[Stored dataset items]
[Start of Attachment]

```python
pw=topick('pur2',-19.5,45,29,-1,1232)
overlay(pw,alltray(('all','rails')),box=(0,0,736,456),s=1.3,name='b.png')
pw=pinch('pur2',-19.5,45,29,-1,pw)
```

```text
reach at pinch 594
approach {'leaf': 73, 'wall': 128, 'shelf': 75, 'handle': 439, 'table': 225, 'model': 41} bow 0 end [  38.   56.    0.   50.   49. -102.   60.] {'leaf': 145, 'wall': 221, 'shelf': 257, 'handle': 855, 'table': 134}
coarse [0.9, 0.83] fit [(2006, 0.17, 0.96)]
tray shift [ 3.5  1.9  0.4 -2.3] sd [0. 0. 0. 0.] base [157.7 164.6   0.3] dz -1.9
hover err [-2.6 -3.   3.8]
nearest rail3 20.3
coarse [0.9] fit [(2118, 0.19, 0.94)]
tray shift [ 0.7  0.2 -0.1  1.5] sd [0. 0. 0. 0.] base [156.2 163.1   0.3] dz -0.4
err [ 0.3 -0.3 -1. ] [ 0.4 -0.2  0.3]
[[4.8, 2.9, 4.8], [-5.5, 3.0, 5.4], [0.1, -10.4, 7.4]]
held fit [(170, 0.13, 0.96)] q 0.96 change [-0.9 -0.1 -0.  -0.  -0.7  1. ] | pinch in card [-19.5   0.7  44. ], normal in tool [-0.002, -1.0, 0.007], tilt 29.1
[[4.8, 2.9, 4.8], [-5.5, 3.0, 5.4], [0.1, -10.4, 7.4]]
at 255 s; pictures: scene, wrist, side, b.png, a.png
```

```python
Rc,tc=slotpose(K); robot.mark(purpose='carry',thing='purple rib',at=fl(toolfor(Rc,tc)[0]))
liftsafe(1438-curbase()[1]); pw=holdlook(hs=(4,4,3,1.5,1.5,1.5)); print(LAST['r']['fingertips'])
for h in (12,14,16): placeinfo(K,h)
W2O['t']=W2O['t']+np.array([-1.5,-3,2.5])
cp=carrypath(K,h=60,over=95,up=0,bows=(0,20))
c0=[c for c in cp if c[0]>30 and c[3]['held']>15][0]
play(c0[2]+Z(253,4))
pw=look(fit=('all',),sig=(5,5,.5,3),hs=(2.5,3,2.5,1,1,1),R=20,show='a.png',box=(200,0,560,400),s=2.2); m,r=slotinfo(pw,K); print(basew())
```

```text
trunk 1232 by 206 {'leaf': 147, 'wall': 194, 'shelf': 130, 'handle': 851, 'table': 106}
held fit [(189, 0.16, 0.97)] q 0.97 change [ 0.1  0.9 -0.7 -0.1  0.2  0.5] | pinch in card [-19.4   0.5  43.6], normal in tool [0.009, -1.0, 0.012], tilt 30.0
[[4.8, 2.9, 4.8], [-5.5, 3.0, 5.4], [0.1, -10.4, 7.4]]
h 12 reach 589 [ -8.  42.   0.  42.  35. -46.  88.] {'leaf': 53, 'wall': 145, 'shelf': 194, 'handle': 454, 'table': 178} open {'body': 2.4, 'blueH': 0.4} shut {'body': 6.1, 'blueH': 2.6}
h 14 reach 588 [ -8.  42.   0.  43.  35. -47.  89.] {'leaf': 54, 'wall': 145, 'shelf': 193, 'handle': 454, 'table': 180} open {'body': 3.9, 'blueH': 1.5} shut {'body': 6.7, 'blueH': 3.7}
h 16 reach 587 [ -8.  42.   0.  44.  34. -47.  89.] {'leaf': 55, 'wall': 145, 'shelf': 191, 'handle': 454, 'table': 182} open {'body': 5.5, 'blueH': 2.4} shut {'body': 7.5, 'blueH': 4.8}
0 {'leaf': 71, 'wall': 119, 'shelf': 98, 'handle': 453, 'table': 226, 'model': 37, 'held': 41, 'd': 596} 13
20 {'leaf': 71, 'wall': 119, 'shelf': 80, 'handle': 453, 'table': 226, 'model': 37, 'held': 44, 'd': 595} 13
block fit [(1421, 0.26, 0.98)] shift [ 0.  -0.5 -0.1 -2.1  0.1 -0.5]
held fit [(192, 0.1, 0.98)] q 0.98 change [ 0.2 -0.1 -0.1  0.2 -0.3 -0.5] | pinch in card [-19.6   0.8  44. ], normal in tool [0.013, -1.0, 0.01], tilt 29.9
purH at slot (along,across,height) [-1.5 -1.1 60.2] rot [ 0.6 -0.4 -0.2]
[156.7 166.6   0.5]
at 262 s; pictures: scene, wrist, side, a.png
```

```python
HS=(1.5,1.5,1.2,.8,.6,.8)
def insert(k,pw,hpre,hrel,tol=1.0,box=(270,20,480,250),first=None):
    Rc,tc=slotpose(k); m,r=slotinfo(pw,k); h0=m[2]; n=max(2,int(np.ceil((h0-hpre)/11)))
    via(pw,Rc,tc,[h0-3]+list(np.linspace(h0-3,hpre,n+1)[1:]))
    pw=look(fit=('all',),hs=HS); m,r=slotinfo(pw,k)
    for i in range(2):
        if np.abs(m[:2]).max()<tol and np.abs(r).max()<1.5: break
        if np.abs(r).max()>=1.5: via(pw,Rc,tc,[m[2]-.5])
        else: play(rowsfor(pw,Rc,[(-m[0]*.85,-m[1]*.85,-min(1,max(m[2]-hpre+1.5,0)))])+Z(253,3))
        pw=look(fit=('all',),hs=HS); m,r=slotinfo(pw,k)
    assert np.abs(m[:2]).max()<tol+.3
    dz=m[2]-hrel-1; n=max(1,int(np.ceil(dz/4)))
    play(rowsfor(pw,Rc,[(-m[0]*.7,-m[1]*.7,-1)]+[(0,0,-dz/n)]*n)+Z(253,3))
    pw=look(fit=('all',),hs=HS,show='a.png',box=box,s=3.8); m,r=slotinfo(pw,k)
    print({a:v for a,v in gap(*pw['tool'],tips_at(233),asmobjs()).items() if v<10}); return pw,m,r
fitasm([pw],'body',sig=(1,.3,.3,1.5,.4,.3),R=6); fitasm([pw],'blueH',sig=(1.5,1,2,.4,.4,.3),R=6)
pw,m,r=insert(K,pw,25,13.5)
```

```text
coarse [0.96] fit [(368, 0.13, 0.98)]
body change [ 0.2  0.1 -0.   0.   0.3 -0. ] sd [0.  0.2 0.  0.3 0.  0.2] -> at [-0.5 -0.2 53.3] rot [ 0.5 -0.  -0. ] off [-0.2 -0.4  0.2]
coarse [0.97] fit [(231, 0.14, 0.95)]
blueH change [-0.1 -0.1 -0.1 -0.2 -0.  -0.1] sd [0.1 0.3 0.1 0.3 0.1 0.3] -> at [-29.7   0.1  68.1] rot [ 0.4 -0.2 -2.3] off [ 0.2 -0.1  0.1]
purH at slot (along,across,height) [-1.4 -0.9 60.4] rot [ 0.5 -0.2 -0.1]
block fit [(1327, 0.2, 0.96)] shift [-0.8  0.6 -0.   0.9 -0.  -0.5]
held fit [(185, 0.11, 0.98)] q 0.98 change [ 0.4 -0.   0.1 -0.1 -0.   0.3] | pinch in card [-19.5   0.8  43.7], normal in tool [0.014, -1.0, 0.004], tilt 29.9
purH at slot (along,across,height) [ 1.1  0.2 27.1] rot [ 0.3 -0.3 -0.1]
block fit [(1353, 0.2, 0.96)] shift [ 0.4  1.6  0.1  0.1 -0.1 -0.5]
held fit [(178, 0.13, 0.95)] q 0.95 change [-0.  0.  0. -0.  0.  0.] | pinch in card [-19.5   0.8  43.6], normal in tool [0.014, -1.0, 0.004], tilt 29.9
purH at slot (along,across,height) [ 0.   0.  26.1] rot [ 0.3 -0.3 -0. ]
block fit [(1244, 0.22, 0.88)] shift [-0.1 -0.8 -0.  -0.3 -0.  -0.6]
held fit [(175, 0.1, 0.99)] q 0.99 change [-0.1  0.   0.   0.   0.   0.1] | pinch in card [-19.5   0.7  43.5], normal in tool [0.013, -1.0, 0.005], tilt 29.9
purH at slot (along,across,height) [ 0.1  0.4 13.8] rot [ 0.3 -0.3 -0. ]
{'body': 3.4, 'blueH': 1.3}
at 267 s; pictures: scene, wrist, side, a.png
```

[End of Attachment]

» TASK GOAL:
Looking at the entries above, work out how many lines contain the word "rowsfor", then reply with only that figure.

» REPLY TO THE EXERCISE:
2